An important public health impact is the outbreak of oak processionary moth (OPM) caterpillars in the summer of 2019 across Europe, with the soaring number of complaints caused by their urticating hairs. OPM is considered one of the three major Lepidoptera species (together with pine processionary moths and brown-tail moths) in Europe whose caterpillars can cause symptoms such as malaise, urticaria, conjunctivitis, pharyngitis and respiratory distress in affected people3. One million microscopically small hairs on each OPM caterpillar can cause mechanical irritation of the skin and eyes, resulting in pseudo-allergic reactions referred to as lepidopterism, which has been defined as an airborne disease4. Lepidopterism usually goes underdiagnosed and underreported, but being mentioned as a ‘plague’ in the BBC News raised public awareness5. In addition to their direct effects (such as discomfort and medical conditions), OPM caterpillars may affect public health by causing negative emotions and reducing opportunities for, and enjoyment of, outdoor activities, thereby further increasing economic and chronic disease burdens6.

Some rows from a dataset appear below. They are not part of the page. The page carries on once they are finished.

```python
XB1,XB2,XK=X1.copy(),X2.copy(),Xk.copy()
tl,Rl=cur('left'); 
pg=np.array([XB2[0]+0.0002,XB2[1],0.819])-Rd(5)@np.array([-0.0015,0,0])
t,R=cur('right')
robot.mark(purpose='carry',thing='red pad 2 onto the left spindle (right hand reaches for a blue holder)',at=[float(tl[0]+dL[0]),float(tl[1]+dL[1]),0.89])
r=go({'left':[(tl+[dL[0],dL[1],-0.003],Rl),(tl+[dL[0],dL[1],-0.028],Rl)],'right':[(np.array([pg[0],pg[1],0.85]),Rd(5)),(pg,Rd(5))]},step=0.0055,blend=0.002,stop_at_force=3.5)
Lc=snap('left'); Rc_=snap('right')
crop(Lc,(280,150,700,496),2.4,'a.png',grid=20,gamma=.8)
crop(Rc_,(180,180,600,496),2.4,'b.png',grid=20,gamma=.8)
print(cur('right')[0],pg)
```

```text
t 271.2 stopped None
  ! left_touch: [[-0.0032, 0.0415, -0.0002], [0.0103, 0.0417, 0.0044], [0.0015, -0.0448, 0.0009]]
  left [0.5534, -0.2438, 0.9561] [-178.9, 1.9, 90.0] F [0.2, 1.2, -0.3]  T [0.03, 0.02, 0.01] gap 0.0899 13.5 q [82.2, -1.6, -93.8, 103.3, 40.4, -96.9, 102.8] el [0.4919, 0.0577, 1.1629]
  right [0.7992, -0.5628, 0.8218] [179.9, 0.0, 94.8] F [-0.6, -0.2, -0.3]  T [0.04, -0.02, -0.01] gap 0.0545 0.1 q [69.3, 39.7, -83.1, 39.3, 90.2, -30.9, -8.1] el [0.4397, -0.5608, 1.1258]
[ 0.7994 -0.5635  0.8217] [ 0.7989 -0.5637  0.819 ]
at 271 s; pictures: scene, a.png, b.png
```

The outbreak of OPM caterpillars could, to some extent, be understood from a spatial life course epidemiology perspective if nature is imagined as an ‘individual’7, with rising risks driven by a succession of milder winters and warmer springs as a result of climate change. The dramatic expansion of OPMs in the Netherlands since 1989 (ref. 8) could imply that such outbreaks are no coincidence: it may be just a beginning of more tree-related issues in warmer cities as a consequence of public policy favouring that cities are ‘greened up’ in order to reduce the impact of heat stress.

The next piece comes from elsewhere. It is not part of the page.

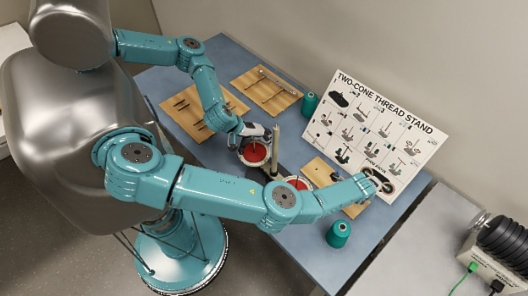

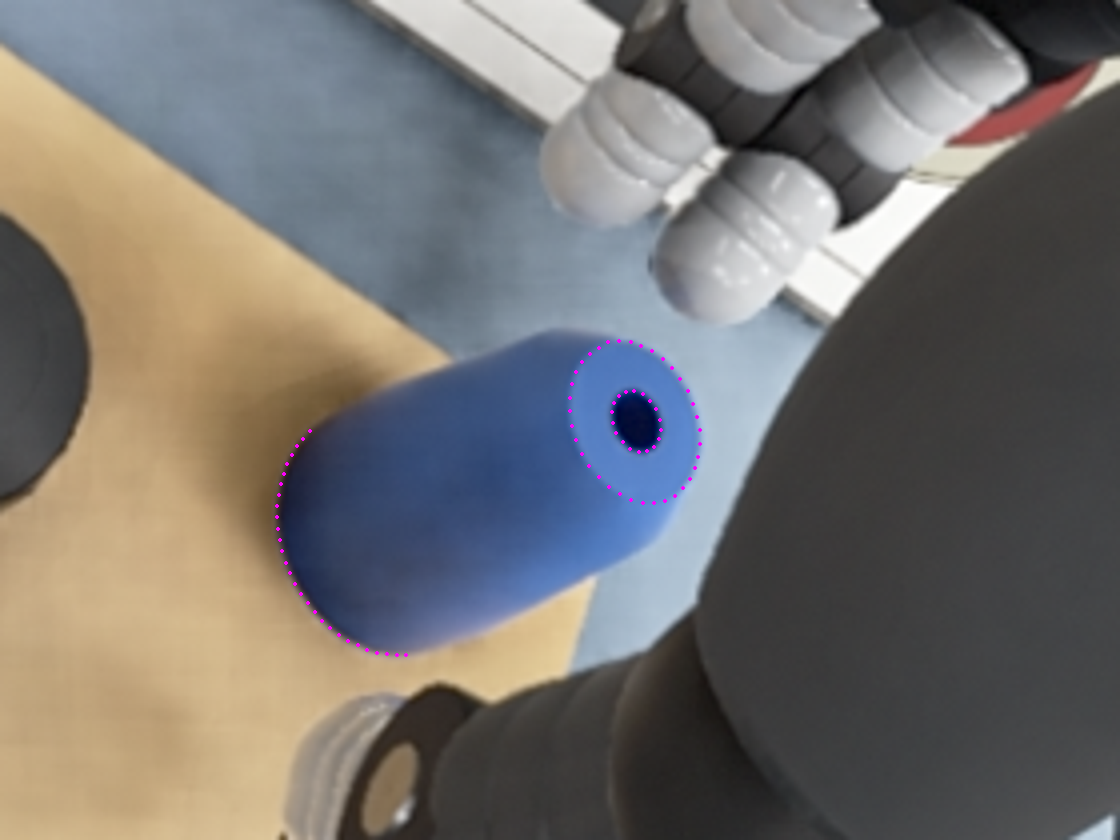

OPM caterpillars are not alone. Tree pollen is also an important cause of allergic reactions with remarkable clinical impacts; for example, ill-chosen tree species producing high airborne pollen concentration over an extended pollen season9. This has been observed in many Northern Hemisphere countries, including the USA and China, and could be exacerbated by climate change. A call for such efforts to improve long-term pollen monitoring has also been made among Southern Hemisphere countries given the increasing numbers of people with allergic rhinitis and cumulative abundance of pollen as well as an earlier onset of the tree pollen season10. Moreover, higher rates of tick invasions bearing diseases such as Lyme may be potentially worsened by tree planting, especially due to climate change or recent disturbances to forested areas that are attractive habitats for ticks and their hosts11. Often, however, simple public health actions can mitigate effects, such as planting the female individual of dioecious species, providing drainage and moving compost, and replacing vegetation preferred by ticks in (sub)urban settings.

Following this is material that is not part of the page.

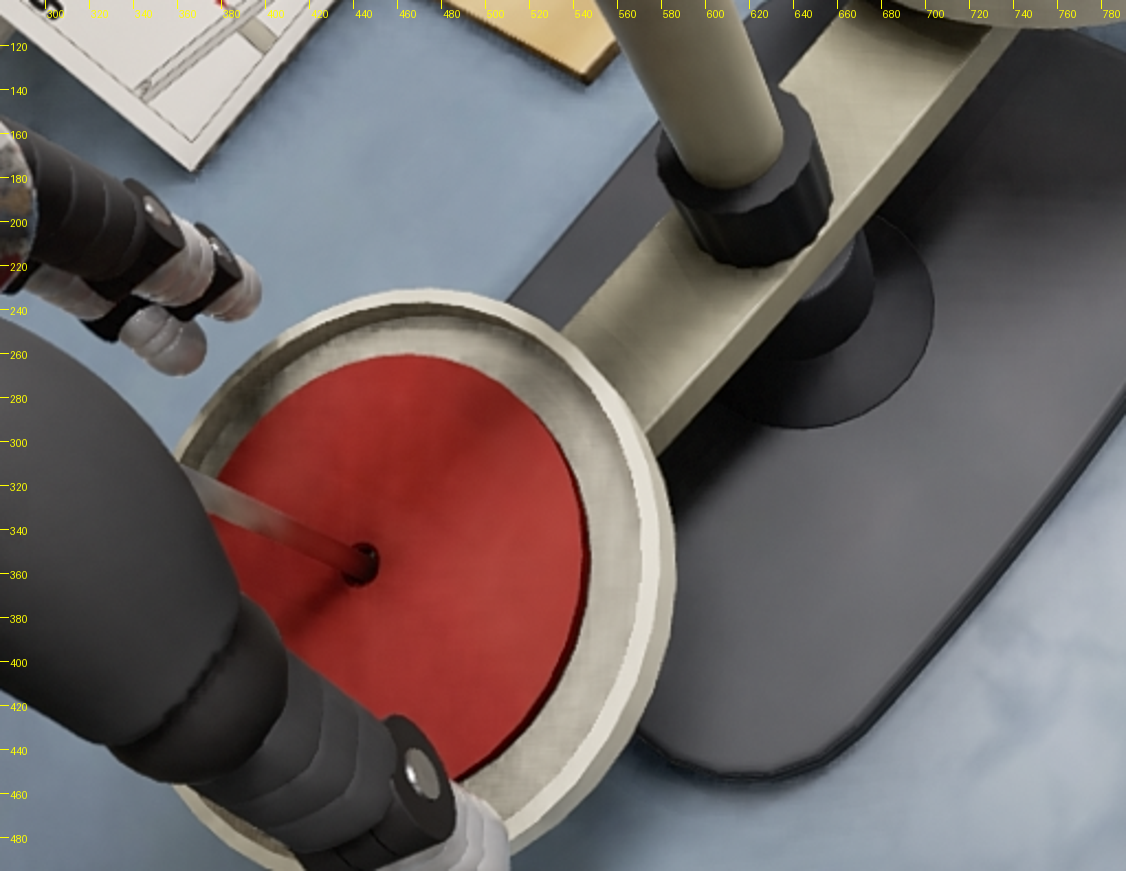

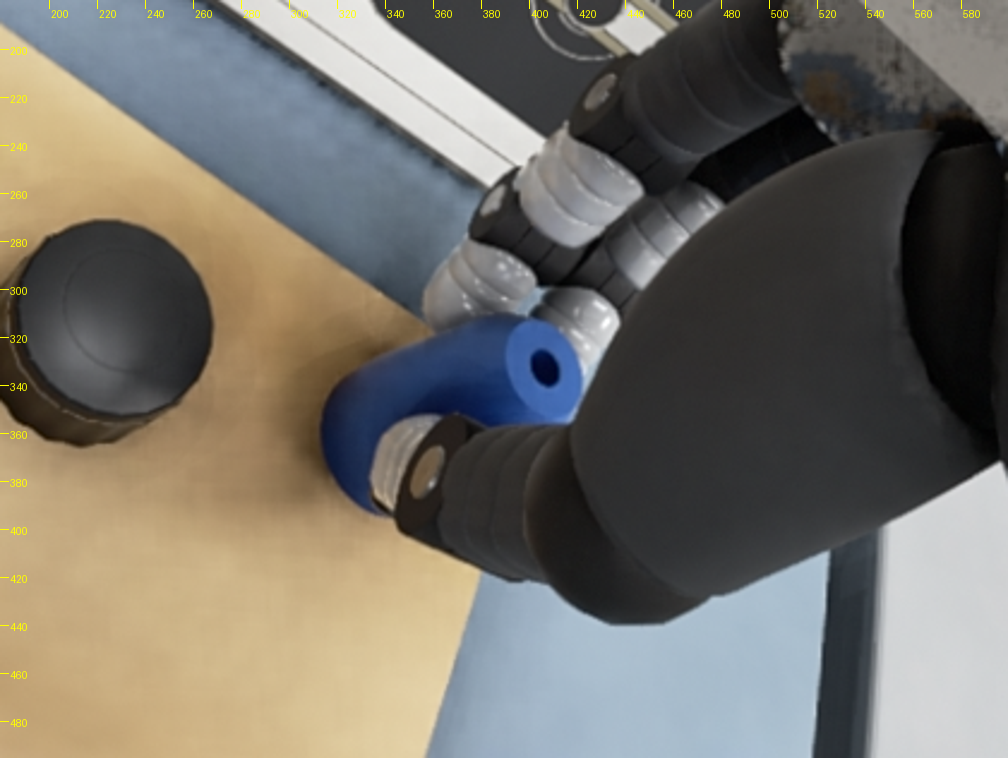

Underreported diseases should not be neglected. Given the potential health effects of planting more trees in a changing climate, public health and climate researchers as well as policy-makers, non-governmental organizations, private sector actors and healthcare services must work together to produce evidence-based recommendations to mitigate health aspects of future tree-planting projects (that is, precision tree-planting), especially in urban areas where most people live.